Valdai is a mingling place for international elites, set up by the Russian government. It’s been criticized as being a propaganda stunt. Many foreign dignitaries have attended—such as former French Prime Minister Dominique de Villepin and former Austrian Chancellor Wolfgang Schüssel—and Russian media are usually able to get some positive comments out of them, thus propping up the Kremlin’s credibility. Mifsud wasn’t any different—since 2014 he attended several events and wrote three articles for Valdai, all with a positive tone towards Russia.

Mifsud had his own intent with Roh. He wanted to convince Roh to invest in Link, which, according to Delia’s sources, always struggled financially and needed to be bailed out time and again by the Italian government through some scheme organized by Scotti.

After Mifsud extolled Link to Roh and gave him a tour of its picturesque campus, Roh agreed to buy a 5 percent stake in Link in 2015, Roh and his associate, Thierry Pastor, told Lee Smith.
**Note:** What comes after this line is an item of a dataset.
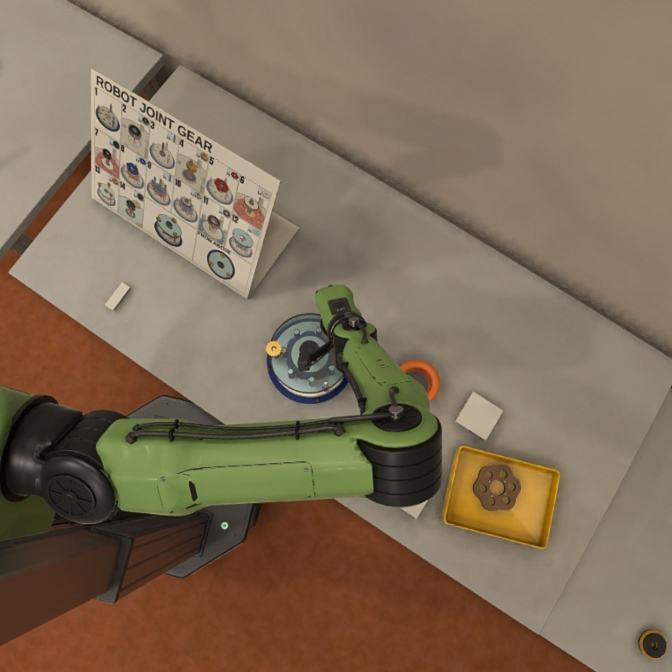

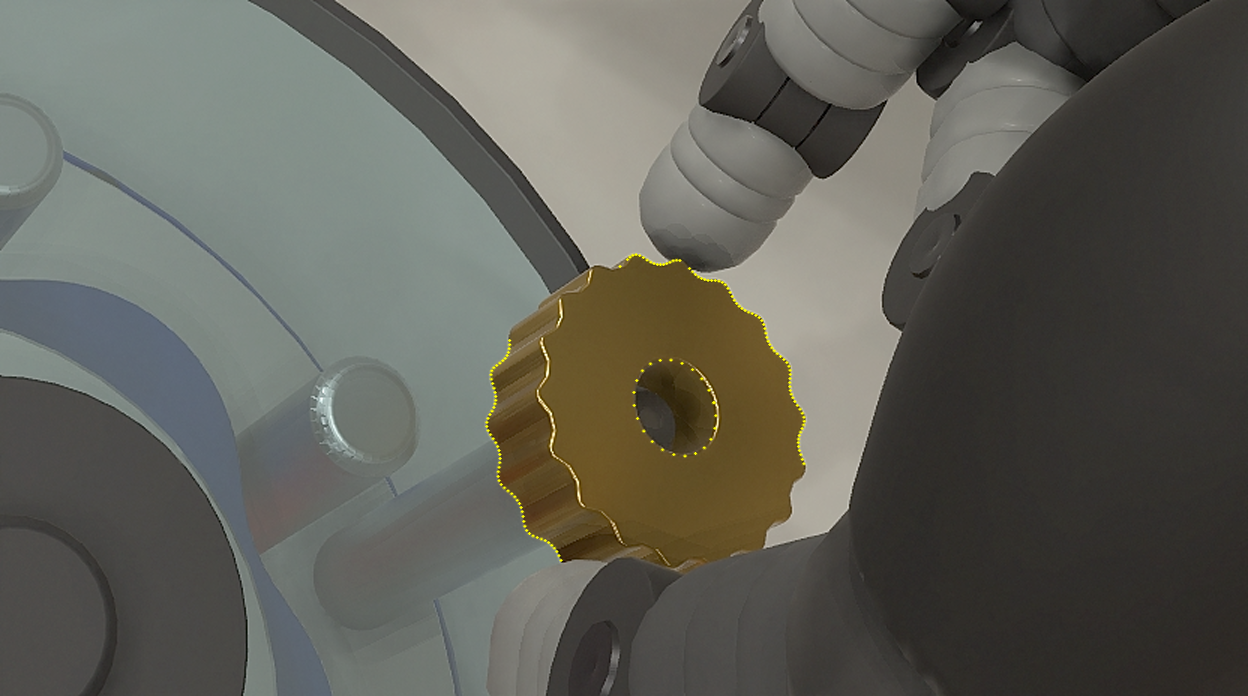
Roh’s account matches Papadopoulos’s plea.

Papadopoulos started to dabble in the election in 2015 by joining the campaign of then-candidate Ben Carson. In February 2016, just as he was leaving Carson’s campaign to join Trump’s, Papadopoulos landed a job that would significantly boost his resumé—director of the Centre For International Energy and Natural Resources, Law and Security at the London Centre of International Law Practice. It’s not clear how he got the job. Mifsud was listed as the center’s board adviser and, since July 2016, its director of international strategic development.

Mifsud met Papadopoulos in Rome around March 14, 2016, and took interest in his joining the Trump team, according to Papadopoulos’s plea.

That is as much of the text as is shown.